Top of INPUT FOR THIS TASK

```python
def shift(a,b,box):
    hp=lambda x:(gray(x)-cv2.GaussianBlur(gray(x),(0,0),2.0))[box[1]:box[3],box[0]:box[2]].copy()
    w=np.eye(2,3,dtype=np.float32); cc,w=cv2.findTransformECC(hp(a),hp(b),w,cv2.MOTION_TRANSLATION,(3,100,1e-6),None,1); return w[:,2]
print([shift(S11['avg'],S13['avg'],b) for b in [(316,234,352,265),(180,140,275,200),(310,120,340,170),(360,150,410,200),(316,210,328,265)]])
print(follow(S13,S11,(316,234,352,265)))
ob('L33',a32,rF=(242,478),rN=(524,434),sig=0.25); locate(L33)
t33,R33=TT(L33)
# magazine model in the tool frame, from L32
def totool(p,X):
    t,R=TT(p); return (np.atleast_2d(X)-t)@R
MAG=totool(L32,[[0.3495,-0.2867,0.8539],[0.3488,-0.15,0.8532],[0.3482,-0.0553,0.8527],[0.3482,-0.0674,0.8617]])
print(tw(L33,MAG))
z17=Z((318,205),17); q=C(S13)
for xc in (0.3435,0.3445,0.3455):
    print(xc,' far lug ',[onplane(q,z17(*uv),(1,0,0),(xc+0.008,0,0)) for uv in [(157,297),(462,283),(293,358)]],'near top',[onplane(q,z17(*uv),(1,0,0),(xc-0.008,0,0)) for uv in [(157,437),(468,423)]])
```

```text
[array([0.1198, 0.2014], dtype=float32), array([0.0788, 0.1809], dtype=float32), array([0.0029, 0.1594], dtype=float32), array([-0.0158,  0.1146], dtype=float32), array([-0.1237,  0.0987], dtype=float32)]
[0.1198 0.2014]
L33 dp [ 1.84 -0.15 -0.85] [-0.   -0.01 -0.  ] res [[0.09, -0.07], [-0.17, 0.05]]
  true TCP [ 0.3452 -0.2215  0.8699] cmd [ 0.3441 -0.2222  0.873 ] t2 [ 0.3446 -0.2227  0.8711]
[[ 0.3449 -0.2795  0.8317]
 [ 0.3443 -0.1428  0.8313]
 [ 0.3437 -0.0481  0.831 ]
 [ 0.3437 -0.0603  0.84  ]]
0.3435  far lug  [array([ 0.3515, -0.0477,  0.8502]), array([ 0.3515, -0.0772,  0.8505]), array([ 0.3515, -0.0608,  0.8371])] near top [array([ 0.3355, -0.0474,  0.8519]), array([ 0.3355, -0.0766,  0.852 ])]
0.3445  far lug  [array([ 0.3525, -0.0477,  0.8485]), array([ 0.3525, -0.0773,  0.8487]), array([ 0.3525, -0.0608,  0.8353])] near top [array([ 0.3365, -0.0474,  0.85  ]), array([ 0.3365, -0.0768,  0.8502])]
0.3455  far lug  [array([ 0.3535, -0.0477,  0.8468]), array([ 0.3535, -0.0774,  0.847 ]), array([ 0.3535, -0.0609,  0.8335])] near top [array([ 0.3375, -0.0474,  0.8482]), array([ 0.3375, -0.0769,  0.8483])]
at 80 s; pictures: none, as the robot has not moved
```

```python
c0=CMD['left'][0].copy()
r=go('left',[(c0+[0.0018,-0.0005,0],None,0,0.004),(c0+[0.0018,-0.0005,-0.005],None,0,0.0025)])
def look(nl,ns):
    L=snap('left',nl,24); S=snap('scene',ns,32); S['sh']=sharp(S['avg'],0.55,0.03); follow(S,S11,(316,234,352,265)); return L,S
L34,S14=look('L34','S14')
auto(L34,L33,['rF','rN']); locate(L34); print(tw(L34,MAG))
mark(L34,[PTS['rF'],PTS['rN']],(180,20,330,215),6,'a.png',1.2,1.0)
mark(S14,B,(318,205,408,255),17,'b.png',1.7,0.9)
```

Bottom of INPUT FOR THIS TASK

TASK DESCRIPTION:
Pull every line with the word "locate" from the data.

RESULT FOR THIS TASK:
ob('L33',a32,rF=(242,478),rN=(524,434),sig=0.25); locate(L33)
auto(L34,L33,['rF','rN']); locate(L34); print(tw(L34,MAG))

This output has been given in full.